İnternet yavaşlığı, sık sık arızalanması.

Hijyen sıkıntısı.

Umumi tuvaleti olmayan tek ülke burasıdır herhalde. AVMlerdekiler de çok pis. Yiyecek almak için uzun kuyruklarda bekliyorlar ve tuvalet yok. O kuyrukların yanından geçerken idrar kokusundan rahatsızlık duyabilirsiniz.

Dışarıda en iyi yerler dahi tuvalet kağıdı ve sabun sıkıntısında.

Soğuk iç mekanlar. Klimalı AVMler, süpermarketler, restoranlar. Bildiğin üşüyorum. Ama onlar üşümüyor. Yeni doğanlar bile tek kıyafetle dolaştırılıyor.
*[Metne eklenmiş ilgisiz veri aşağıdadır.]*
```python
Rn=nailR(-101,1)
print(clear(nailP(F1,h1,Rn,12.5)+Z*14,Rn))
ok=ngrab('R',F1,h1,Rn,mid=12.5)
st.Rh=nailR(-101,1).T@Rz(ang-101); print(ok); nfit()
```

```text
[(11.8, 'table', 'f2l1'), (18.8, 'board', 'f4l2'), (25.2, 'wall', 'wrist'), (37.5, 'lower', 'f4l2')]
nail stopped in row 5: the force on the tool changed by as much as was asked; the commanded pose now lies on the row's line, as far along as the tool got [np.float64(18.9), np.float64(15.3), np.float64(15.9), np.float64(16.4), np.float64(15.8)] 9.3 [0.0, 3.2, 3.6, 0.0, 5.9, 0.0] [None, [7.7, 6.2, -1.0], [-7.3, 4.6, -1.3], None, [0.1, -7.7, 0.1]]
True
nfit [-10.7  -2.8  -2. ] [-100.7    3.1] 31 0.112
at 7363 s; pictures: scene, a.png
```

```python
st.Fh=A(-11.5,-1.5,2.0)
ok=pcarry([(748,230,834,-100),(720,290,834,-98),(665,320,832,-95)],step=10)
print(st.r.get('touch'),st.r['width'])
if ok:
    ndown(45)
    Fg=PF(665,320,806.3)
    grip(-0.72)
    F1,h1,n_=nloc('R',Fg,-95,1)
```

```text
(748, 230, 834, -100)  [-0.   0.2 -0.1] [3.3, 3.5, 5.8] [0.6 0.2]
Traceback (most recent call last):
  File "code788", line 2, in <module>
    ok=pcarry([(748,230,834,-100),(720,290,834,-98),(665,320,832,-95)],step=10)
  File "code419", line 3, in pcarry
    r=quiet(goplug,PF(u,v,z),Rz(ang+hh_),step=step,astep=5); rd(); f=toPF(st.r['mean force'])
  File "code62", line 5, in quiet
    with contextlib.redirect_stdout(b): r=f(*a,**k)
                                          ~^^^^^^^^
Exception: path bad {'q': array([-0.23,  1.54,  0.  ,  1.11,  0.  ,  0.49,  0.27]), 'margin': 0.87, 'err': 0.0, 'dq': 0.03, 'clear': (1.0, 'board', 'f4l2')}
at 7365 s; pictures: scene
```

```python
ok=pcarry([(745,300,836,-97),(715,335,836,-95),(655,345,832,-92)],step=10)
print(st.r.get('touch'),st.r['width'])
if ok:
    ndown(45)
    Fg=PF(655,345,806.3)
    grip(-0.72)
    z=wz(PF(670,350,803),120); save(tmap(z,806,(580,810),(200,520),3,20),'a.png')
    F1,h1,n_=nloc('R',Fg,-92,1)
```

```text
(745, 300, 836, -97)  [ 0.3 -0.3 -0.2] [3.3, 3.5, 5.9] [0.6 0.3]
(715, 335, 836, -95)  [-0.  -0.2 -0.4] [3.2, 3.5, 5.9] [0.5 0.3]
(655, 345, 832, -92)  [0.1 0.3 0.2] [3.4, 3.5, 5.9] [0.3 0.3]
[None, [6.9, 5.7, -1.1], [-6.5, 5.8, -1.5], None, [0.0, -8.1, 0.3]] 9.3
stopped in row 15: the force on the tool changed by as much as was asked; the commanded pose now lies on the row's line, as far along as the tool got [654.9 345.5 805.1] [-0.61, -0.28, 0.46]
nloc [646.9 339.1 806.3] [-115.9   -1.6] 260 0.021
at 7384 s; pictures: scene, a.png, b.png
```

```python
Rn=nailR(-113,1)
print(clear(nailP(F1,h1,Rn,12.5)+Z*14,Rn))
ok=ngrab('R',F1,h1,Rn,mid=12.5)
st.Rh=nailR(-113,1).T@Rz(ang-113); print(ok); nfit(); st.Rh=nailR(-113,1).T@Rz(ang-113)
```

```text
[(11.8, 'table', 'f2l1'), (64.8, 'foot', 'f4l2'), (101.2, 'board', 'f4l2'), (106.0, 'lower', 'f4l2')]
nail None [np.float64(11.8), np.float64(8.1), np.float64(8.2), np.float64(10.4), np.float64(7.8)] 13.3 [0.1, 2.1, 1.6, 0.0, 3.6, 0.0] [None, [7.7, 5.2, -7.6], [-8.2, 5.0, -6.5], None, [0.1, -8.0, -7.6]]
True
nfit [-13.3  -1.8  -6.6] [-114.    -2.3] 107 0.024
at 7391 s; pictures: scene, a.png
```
Küçük kız çocuklarına birer kadın gibi davranmayı öğretiyor çoğu aile. Makyaj, kıyafet, saç, baş.

Güzellik kraliçesi yetiştirmek için güzellik okulları var.

Makyaja çok düşkün estetikli zengin kadınlar.

Dış görünüşe çok önem veriyorlar.

Kadınlar yaşlarını gizliyorlar. Sorulmasından da hiç hoşlanmıyorlar.

Her şey tek tip. Seçme şansın yok. Kalite aramak saçma.

Her şey çok pahalı olduğu için abur cubur yemek zorunda kalmaları.

Sivrisineği çok rahatsız edici. Kıyafet üstünden bile ısırıyor. Kaşımazsan hart hurt delirebilirsin. Kaşıyınca da yaraya dönüşüyor. 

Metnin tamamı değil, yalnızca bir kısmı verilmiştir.